My daughter Kelly Grimes

This is my little girl Kelly, I have not seen her for many years due to her decision to cut me out of her life and however right or wrong that decision may be, I respect her decision, in this photo she is in a field adjacent, near a unit I used to rent with my two puppies, at this time in my life I had reached rock bottom and she was the only light at the end of a very long tunnel, I used to love to see her when she was available and both me and her used to spend lot’s of time together.

She was and believe still is a very strong-minded and independent individual even as a child, I hope she has found everything she wants from life and I will be eternally her father and love her unconditionally.

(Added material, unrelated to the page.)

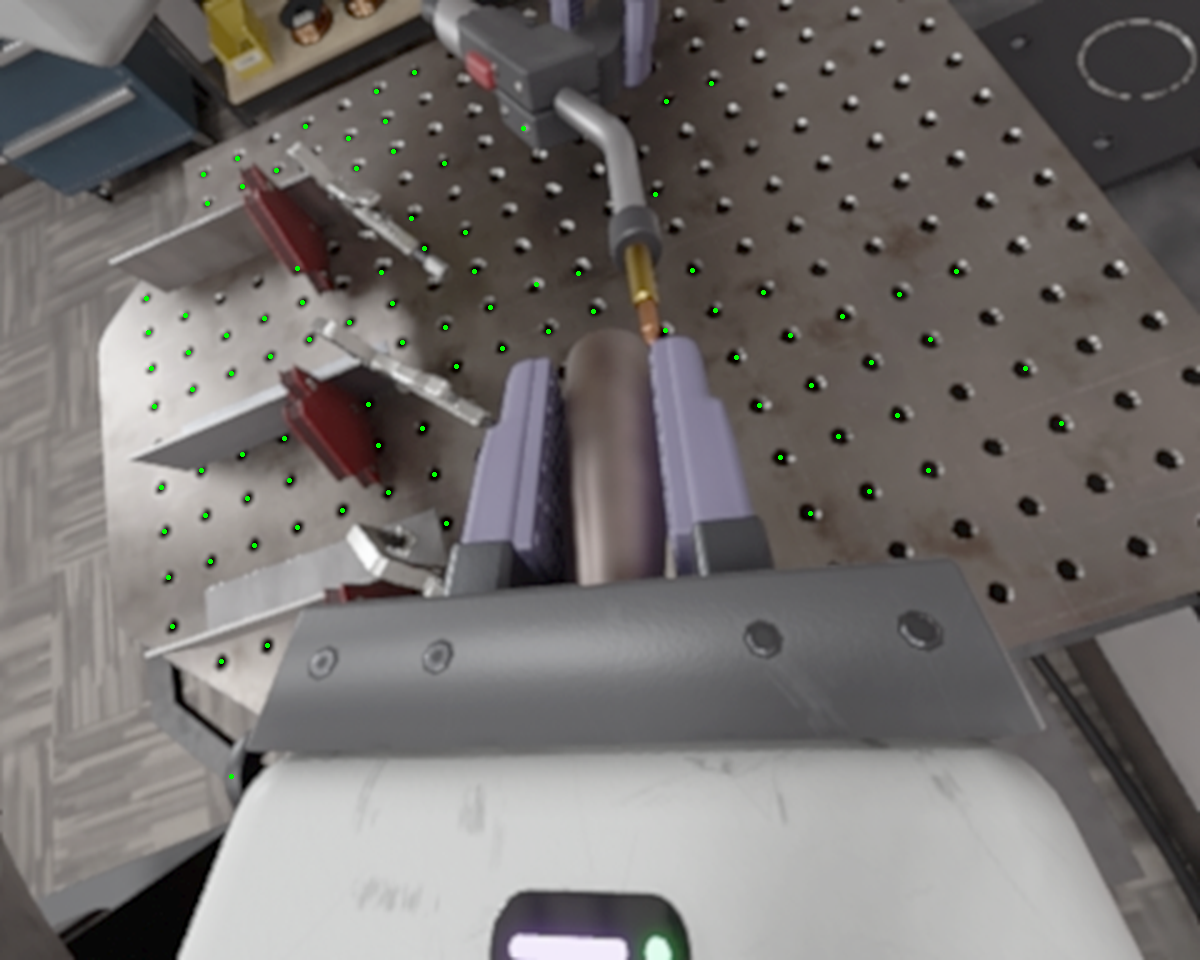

I do know the break up between me and my ex wife had a lot to do with my children’s decisions to stay away from me, at this time I was so messed up I did not know what day of the week it was, I even suffered a severe muscle spasm (I thought was a heart attack) due to the amount of stress I went through, I do know my daughter was independent enough to see me now and then and all I do know I was grateful for those moments.

Not unlike my mother and father I do get depressed and broody at times and not long after this I had to go back home in 1999/2000 to my parents house, my father saw how ill I was at that time and how much weight I had lost due to my living arrangements and food I was eating, so he took me in and this started renewing relationships between me and my father.

I did try to hide my depression at this time from my daughter and I did what all males tend to do (went back into my cave) so all these aspects did not help, for some reason I had the weight of the world on my shoulders and I did not know where it was coming from half the time, I think the combination of events were enough to send me into self destruct mode and this combination I will try to evaluate and understand elsewhere on this site.

For whatever reason I did not see my daughter after this time and started my long journey to recovering myself.

Since then a lot has happened, and will fill this section out more completely later.

I still miss her, I still have all her drawings and gifts she made me as a child but over time I have accepted what can never be.